Requête de Mme B... A... demandant la correction des registres électoraux et la mise à jour du répertoire électoral unique pour son fils, ainsi que des sanctions contre l'INSEE et la mairie de Rambouillet. Le Tribunal administratif de Versailles rejette la requête comme manifestement irrecevable. Le juge rappelle qu'il ne peut statuer que sur des conclusions en annulation ou en indemnisation, et non sur des demandes d'injonction ou de sanction qui relèvent de l'administration. La décision est fondée sur l'article R. 222-1, 4° du code de justice administrative.
Texte intégral
Vu la procédure suivante :
Par une requête, enregistrée le 16 octobre 2025, Mme D... B... A..., agissant en qualité de représentante légale de son fils M. E... B... A... C..., demande au tribunal de « faire corriger les registres, de mettre à jour le répertoire électoral unique et de sanctionner l’INSEE et la mairie de Rambouillet pour leurs erreurs graves et répétées » dans le cadre de la procédure d’inscription de son fils sur les listes électorales.
Vu les autres pièces du dossier.
Vu le code de justice administrative.
Considérant ce qui suit :
1. Les dispositions du 4° de l’article R. 222-1 du code de justice administrative permettent aux présidents des tribunaux administratifs de rejeter par ordonnance les requêtes manifestement irrecevables, lorsque la juridiction n'est pas tenue d'inviter leur auteur à les régulariser ou qu'elles n'ont pas été régularisées à l'expiration du délai imparti par une demande en ce sens.

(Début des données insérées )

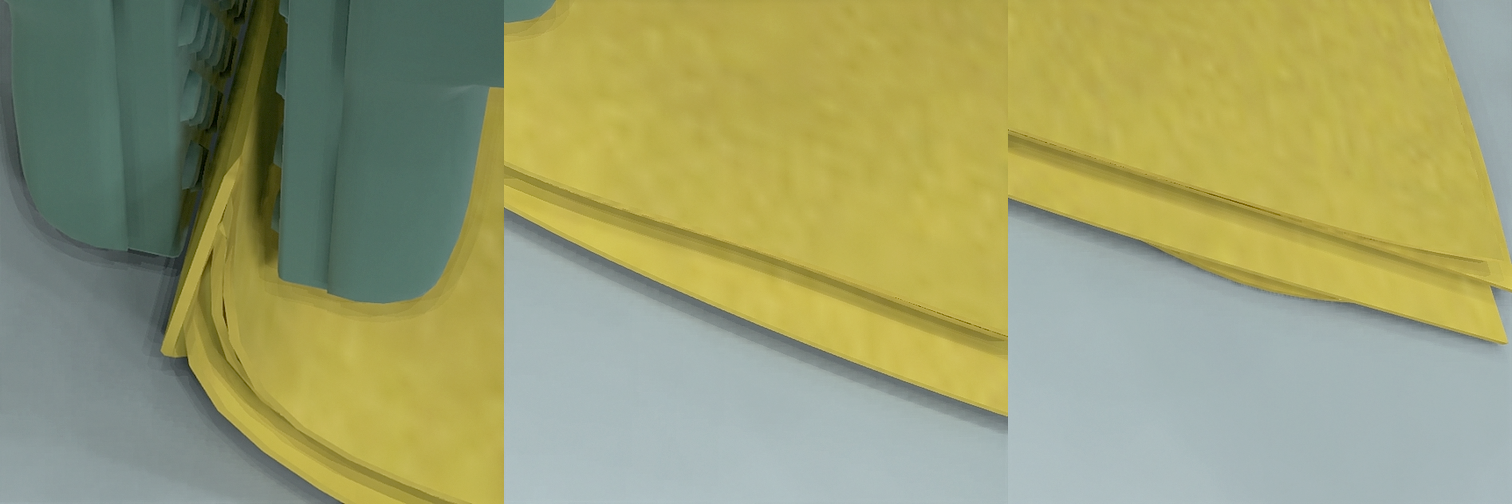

2. Aux termes de l’article L. 911-1 du code de justice administrative : « Lorsque sa décision implique nécessairement qu'une personne morale de droit public ou un organisme de droit privé chargé de la gestion d'un service public prenne une mesure d'exécution dans un sens déterminé, la juridiction, saisie de conclusions en ce sens, prescrit, par la même décision, cette mesure assortie, le cas échéant, d'un délai d'exécution. / La juridiction peut également prescrire d'office cette mesure ». Il résulte de ces dispositions que le juge administratif ne dispose pas de pouvoirs d’injonction à titre principal, mais seulement du pouvoir de prescrire à l’administration de prendre les mesures d’exécution nécessairement impliquées par une de ses décisions.
3. Il n’appartient pas au juge administratif, en dehors des cas expressément prévus par des dispositions législatives particulières, inapplicables en l’espèce, de se prononcer sur des conclusions autres que celles tendant à l’annulation d’une décision ou à la condamnation d’une personne publique au versement d’une somme d’argent. Dès lors, en lui demandant de faire corriger les registres électoraux, de mettre à jour le répertoire électoral unique et de sanctionner l’INSEE et la commune de Rambouillet, Mme B... A... saisit le tribunal de conclusions qui ne relèvent pas de l’office du juge administratif, auquel il n’appartient pas de faire œuvre d’administrateur.
4. Il résulte de ce qui précède qu’il y a lieu de rejeter la requête de Mme B... A... par application des dispositions précitées du 4° de l’article R. 222-1 du code de justice administrative.
O R D O N N E :
Article 1er : La requête de Mme B... A... est rejetée.
Article 2 : La présente ordonnance sera notifiée à Mme D... B... A....
Fait à Versailles, le 12 novembre 2025.
La présidente,
J. Grand d’Esnon
La République mande et ordonne au préfet des Yvelines, en ce qui la concerne et à tous commissaires de justice à ce requis en ce qui concerne les voies de droit commun contre les parties privées de pourvoir à l’exécution de la présente décision.